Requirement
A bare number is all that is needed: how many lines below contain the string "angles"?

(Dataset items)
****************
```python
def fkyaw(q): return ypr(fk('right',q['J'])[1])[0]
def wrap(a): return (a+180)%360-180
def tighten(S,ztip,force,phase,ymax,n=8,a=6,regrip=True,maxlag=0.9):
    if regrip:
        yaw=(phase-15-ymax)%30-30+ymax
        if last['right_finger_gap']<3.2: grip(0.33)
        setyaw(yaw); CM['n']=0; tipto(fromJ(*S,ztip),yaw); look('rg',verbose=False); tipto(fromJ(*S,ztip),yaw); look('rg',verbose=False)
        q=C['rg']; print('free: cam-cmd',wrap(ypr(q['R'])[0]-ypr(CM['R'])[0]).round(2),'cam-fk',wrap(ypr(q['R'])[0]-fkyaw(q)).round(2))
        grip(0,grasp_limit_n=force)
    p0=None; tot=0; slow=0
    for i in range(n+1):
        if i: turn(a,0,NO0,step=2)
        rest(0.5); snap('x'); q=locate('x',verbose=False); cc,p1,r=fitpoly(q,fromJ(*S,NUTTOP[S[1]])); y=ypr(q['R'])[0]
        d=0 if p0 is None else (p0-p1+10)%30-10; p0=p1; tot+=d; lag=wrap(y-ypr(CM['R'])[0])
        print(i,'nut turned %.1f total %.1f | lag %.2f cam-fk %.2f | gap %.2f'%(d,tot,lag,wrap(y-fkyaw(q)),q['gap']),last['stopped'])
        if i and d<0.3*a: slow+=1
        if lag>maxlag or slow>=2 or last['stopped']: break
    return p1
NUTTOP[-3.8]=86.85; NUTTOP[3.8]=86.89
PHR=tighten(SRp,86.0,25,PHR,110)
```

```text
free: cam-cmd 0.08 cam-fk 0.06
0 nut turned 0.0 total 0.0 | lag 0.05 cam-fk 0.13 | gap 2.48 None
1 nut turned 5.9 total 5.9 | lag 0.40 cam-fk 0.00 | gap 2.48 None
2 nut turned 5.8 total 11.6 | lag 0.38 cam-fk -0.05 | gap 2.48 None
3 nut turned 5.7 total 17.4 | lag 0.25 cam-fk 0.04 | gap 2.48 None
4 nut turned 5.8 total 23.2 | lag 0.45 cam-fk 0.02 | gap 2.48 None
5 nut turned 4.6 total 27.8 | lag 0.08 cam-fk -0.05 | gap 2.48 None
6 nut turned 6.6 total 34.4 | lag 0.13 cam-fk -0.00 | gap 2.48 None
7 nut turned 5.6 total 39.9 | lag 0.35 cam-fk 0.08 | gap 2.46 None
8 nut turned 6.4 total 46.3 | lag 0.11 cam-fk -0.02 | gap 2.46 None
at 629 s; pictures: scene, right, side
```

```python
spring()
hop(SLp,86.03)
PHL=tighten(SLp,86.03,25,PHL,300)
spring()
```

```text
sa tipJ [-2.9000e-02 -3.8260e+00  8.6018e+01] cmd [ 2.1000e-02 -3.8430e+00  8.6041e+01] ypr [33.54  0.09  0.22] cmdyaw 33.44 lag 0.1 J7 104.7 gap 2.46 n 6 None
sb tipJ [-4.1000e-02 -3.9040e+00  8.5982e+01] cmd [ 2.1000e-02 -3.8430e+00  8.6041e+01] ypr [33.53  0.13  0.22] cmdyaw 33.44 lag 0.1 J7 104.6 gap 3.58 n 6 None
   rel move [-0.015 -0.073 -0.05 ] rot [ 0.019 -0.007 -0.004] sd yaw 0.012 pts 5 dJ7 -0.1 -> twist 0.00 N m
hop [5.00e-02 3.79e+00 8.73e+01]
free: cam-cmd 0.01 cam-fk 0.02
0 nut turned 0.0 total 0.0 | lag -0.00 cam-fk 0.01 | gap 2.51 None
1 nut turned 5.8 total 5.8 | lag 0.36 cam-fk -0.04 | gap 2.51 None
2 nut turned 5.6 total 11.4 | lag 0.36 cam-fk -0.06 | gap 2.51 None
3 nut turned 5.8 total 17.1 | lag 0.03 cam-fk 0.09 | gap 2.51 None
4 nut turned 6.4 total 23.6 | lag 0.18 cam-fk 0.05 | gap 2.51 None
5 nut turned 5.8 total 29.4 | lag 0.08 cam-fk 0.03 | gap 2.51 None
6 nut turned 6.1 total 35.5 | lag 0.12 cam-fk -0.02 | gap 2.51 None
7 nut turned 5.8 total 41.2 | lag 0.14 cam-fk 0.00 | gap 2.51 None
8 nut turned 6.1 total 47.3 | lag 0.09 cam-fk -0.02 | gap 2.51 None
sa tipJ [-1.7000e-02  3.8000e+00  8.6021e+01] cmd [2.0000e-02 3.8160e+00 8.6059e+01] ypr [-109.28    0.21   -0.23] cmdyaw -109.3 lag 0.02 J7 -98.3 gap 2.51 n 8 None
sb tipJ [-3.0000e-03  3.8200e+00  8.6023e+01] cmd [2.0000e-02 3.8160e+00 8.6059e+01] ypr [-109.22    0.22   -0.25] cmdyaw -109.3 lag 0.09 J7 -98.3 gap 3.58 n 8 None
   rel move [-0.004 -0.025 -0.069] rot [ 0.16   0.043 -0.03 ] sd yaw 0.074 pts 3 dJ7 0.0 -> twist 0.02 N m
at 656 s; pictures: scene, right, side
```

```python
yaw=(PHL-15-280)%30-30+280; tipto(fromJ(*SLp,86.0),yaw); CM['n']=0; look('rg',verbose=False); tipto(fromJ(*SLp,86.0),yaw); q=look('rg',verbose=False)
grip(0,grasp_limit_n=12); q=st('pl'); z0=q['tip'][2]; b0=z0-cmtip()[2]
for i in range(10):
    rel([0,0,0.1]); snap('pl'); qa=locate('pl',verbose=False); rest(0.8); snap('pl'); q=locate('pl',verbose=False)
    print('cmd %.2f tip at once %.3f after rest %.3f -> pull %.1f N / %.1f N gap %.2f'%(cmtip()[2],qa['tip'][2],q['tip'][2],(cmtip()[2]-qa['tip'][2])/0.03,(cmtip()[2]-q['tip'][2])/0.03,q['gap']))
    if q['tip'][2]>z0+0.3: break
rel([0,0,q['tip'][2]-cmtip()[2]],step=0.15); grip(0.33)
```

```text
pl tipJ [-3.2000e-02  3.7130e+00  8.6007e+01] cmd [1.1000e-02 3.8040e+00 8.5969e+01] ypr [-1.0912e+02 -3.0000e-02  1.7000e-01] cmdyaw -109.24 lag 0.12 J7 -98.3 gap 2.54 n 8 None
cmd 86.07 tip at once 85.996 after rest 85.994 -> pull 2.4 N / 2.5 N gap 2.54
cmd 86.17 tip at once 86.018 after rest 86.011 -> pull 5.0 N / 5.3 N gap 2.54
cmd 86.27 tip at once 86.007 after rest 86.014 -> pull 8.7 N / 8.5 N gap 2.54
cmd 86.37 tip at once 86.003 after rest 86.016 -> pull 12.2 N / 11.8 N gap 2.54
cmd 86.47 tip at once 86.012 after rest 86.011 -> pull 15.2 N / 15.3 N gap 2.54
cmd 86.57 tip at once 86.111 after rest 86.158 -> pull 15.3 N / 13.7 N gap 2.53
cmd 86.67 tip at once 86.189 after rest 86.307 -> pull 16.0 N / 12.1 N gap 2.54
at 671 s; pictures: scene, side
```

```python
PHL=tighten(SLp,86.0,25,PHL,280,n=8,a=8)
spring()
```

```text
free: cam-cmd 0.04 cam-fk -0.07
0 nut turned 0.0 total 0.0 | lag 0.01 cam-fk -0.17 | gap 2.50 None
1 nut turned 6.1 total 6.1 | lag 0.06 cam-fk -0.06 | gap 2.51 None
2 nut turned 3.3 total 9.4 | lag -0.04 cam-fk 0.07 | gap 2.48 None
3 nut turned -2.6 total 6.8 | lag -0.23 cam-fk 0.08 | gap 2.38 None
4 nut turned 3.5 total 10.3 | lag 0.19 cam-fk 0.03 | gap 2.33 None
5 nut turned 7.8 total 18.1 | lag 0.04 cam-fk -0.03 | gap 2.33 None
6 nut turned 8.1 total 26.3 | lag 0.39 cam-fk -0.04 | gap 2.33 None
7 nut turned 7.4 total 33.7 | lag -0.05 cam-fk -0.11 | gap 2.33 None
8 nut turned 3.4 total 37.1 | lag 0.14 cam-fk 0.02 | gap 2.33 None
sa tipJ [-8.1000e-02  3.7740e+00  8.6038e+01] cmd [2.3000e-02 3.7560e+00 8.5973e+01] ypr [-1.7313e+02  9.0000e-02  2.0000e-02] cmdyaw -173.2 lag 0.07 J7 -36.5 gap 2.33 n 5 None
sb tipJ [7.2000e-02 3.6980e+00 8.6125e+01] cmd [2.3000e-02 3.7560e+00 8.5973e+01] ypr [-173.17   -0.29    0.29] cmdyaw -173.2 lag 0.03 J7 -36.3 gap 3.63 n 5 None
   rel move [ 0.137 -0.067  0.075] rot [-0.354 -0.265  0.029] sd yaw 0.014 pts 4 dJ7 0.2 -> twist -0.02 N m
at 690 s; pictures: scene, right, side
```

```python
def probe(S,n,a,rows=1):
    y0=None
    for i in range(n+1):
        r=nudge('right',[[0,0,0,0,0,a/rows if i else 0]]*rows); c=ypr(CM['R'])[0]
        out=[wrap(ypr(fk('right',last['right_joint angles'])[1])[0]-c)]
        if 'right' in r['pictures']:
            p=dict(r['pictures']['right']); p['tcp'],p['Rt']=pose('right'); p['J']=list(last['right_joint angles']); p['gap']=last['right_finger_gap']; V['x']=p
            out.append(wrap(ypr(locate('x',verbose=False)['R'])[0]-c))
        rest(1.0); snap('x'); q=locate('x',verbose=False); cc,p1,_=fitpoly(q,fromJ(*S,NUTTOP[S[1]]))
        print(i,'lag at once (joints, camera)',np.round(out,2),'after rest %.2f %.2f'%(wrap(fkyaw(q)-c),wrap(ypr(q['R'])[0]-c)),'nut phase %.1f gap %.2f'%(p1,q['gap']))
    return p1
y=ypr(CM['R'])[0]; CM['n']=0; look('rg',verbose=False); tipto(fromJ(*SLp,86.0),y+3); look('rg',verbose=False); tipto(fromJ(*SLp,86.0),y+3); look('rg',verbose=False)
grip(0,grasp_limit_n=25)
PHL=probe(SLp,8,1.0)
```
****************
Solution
2